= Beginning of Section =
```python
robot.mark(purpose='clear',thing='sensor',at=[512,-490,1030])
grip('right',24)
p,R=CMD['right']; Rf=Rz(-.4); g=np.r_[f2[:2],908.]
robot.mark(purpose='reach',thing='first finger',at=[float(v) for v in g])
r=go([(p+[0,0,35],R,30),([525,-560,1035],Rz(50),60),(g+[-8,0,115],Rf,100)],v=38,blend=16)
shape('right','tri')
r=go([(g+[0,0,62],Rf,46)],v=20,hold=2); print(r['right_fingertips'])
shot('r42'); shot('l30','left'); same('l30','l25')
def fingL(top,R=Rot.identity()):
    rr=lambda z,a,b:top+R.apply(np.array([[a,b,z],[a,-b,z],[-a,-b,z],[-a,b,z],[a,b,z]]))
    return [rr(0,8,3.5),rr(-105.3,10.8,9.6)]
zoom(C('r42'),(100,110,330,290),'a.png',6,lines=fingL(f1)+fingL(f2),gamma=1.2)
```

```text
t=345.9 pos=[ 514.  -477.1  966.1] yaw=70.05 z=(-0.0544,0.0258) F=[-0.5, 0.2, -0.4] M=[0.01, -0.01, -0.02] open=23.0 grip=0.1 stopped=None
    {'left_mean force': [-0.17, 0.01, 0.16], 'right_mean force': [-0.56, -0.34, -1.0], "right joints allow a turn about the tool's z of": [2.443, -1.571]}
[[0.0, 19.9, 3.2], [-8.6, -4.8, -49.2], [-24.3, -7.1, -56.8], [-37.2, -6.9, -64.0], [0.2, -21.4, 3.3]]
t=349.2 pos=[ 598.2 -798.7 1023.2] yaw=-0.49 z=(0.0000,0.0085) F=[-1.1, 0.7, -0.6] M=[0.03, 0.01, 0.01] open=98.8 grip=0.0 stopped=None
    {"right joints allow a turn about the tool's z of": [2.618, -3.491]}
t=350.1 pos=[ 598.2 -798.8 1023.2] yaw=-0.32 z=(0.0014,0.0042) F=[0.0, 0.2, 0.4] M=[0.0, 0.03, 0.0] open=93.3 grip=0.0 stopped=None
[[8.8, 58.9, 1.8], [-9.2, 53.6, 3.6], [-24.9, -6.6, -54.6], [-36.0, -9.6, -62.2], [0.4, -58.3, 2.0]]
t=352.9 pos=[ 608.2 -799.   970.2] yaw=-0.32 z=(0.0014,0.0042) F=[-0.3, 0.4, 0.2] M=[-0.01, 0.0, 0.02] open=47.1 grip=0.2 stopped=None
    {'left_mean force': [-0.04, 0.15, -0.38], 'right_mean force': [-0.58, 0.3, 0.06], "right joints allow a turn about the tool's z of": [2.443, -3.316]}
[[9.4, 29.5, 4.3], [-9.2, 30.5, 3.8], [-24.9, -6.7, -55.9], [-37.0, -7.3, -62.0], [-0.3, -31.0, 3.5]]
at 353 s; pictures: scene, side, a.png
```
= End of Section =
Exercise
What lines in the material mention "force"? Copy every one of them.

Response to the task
    {'left_mean force': [-0.17, 0.01, 0.16], 'right_mean force': [-0.56, -0.34, -1.0], "right joints allow a turn about the tool's z of": [2.443, -1.571]}
    {'left_mean force': [-0.04, 0.15, -0.38], 'right_mean force': [-0.58, 0.3, 0.06], "right joints allow a turn about the tool's z of": [2.443, -3.316]}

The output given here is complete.